Según esta descripción “fría”, Tajumaru pide perdón a la mujer después de haberla poseído; le ruega que se case con él, pero ella replica que no puede decidir “Qué puede decidir una mujer”. Tajumaru libera a su marido y ambos se encuentran ante el dilema de jugarse la vida en una pelea o parecer mezquinos. Sin embargo, el esposo dice que no se jugará la vida por una mujer que ha mostrado su vergüenza. Ninguno de los dos desea pelear por ella. La mujer se irrita y les jalea para que se enfrenten; les acusa de ser ignorantes y les hace notar que los hombres deben pelear por conseguir a las mujeres. A regañadientes, comienzan una extraña pelea, dominada por la cobardía de ambos, que rehúyen los embates hasta que, por fin, tras unos segundos de gran tensión, entre los temblores de ambos, Tajumaru arroja la espada contra su oponente y lo mata; a continuación, persigue a la mujer pero ésta consigue escapar...
Por desgracia, esta versión tampoco encajaría con la declaración del finado... y estaría condicionada por la “necesidad” de insistir en que el samurái fue muerto con una espada, no con el cuchillo de la mujer...
En definitiva, no podemos otorgar credibilidad absoluta a ninguna de las versiones, porque hasta el mundo de los muertos estaría condicionado por por el imperio de la mentira o, si se prefiere, de las interpretaciones dictadas por la conveniencia. Todos mienten... “Un demonio que vivía en Rashomon se fue porque tenía miedo de los hombres”.

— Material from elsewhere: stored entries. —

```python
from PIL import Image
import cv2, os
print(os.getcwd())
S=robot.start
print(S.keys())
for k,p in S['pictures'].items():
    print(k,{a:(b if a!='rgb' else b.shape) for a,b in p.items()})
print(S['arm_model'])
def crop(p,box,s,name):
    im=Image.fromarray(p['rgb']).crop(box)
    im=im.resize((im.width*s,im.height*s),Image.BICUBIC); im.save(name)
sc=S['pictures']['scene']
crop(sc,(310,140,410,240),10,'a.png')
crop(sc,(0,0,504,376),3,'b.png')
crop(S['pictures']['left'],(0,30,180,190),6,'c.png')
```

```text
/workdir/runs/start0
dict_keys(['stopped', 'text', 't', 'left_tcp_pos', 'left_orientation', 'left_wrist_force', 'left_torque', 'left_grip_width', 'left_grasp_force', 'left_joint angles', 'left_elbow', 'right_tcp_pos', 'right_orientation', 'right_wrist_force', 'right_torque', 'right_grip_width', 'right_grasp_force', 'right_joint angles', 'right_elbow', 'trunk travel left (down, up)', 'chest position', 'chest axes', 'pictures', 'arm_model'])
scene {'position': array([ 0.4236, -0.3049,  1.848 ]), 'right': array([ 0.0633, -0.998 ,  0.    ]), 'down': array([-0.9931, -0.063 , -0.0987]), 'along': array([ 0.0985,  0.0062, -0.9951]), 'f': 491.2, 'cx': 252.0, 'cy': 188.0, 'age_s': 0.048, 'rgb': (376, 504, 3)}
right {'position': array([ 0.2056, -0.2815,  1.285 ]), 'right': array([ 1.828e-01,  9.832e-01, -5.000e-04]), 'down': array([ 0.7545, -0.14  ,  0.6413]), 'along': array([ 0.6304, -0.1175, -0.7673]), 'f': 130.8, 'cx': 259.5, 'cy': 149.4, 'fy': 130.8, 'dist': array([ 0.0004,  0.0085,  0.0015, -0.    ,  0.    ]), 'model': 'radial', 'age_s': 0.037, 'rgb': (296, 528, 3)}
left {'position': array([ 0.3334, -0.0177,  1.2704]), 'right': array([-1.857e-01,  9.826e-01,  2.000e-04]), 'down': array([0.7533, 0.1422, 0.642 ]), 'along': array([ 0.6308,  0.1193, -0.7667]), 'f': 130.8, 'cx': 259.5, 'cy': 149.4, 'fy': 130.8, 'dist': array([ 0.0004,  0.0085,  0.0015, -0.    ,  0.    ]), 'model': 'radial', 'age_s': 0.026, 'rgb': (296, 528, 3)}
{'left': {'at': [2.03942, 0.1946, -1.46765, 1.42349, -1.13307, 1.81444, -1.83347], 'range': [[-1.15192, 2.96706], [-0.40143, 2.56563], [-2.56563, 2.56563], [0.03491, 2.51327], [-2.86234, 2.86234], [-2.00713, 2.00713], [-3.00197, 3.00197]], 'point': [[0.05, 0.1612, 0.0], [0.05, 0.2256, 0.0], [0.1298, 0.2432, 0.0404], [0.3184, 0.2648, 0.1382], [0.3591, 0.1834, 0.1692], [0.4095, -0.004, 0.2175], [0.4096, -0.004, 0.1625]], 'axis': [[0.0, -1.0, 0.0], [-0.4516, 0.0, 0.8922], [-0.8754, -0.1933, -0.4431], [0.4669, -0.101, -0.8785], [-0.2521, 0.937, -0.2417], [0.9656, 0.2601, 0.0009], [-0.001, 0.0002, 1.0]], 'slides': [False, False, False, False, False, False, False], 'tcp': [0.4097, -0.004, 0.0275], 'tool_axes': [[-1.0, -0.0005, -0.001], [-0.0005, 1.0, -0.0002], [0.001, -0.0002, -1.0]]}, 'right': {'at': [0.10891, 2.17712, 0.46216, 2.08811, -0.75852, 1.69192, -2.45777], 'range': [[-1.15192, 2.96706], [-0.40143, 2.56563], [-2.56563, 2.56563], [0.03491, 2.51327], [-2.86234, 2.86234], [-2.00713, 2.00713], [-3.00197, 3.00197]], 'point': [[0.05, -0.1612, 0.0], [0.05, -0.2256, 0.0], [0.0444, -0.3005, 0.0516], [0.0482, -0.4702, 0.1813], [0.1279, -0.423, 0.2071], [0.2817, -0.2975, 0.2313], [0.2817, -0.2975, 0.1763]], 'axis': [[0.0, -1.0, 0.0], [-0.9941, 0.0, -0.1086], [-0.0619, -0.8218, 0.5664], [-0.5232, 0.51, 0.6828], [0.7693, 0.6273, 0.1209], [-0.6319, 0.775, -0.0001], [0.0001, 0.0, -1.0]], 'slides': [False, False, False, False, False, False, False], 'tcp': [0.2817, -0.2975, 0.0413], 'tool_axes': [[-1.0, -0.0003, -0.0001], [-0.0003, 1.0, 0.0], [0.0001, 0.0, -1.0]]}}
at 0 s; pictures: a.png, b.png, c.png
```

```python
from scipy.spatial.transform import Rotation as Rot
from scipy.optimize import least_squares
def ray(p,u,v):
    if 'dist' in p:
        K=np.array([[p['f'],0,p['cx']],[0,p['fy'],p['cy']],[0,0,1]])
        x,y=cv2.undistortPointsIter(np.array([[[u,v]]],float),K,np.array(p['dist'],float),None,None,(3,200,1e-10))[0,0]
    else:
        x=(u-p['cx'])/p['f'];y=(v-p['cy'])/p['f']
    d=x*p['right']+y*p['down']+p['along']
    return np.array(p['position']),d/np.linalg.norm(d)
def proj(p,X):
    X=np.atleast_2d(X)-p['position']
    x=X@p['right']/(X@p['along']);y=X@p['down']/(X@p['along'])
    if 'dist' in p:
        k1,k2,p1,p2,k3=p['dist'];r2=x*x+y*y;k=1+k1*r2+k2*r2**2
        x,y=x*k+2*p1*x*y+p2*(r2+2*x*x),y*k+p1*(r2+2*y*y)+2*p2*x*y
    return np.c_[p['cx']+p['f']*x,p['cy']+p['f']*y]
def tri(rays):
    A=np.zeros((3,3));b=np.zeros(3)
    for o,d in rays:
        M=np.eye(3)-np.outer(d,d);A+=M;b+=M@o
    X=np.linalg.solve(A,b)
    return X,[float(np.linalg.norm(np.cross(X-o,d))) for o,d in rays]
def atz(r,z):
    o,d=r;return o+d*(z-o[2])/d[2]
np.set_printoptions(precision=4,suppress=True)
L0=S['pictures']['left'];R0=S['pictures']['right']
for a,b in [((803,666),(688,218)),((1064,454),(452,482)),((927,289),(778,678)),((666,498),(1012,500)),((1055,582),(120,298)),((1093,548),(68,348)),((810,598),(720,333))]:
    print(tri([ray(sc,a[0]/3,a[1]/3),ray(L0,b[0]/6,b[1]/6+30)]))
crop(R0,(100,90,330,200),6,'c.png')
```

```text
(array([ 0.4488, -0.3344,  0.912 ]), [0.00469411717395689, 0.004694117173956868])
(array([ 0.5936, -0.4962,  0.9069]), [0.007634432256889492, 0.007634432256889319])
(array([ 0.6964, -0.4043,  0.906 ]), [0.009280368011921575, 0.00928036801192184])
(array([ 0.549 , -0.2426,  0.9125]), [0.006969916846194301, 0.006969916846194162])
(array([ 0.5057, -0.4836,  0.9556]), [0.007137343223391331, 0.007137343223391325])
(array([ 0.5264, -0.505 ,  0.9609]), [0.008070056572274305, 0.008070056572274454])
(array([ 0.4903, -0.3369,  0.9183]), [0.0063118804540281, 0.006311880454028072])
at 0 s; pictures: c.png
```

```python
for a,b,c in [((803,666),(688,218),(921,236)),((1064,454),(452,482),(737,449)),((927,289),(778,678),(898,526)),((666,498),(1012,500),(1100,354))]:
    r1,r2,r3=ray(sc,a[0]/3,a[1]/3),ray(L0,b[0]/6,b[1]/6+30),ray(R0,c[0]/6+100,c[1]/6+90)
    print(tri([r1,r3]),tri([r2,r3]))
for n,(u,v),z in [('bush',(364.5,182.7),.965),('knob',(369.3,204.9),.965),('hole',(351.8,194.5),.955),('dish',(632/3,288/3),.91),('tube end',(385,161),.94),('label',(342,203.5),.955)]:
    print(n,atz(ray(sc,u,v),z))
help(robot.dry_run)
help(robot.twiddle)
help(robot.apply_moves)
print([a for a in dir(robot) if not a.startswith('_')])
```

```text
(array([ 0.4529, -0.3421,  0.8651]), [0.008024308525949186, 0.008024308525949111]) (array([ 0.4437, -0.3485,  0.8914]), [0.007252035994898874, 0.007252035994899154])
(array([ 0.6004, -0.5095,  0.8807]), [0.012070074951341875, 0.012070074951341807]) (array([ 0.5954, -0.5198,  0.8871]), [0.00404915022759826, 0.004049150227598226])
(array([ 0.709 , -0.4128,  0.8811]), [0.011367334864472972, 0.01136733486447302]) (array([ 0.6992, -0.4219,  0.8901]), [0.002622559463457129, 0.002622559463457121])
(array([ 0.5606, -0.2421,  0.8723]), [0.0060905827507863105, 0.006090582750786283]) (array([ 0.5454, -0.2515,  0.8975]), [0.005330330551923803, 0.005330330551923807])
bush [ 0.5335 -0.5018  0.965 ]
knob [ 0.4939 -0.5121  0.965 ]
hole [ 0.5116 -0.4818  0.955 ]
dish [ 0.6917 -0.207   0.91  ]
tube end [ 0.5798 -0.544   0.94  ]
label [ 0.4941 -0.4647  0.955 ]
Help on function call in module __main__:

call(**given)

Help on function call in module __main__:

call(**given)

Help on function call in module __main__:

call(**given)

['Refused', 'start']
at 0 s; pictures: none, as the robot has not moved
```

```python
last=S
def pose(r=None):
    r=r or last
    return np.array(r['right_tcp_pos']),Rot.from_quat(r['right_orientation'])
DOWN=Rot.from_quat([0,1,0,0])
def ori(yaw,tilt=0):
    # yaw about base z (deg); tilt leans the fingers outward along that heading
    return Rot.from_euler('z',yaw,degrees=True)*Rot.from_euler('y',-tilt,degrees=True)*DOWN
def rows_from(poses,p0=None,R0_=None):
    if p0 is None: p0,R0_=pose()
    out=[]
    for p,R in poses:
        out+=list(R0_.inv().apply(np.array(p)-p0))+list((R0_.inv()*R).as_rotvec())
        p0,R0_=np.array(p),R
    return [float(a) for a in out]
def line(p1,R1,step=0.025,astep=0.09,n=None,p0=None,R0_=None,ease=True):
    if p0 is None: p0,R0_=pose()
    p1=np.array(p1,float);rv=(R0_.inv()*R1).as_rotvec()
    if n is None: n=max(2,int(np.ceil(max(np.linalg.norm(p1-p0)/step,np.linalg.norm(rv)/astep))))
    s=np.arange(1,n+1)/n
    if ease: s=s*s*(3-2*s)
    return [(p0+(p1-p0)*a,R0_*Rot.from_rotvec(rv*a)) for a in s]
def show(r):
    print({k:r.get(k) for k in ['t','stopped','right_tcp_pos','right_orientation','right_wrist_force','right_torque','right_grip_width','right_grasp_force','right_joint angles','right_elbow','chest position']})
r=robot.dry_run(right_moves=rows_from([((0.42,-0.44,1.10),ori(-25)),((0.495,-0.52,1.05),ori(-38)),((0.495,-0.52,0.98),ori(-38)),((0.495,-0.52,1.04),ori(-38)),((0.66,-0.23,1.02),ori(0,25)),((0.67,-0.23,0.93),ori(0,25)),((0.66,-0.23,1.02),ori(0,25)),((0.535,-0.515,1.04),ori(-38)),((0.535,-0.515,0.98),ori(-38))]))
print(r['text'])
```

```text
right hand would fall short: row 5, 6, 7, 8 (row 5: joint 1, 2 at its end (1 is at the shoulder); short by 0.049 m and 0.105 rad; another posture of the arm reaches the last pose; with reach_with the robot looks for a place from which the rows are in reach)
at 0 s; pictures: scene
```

Acaso por dulcificar un planteamiento excesivamente negativo, Kurosawa recupera “la idea” del relato “Rashomon”, para ofrecer un desenlace menos acibarado. El asunto de la anciana que vive de arrancar los cabellos de los cadáveres es sustituido por una anécdota algo más “ligera”. Los tres personajes que se refugian de la lluvia en las ruinas del templo oyen el llanto de un bebé; el personaje “práctico” llega junto al niño y se apodera de las ropas que lo envuelven; y justifica la acción manifestando que, en tiempos de crisis generalizada, el egoísmo es un instrumento fundamental de supervivencia... El leñador, por su parte, se acerca al niño y lo toma en sus brazos con la intención de integrarlo en su familia. En suma, en tiempos de crisis, a pesar de sus debilidades (parece ser que el leñador ha robado la daga) el leñador propugna la recuperación de los valores morales... tal y como reconoce el monje budista, que aplaude la acción.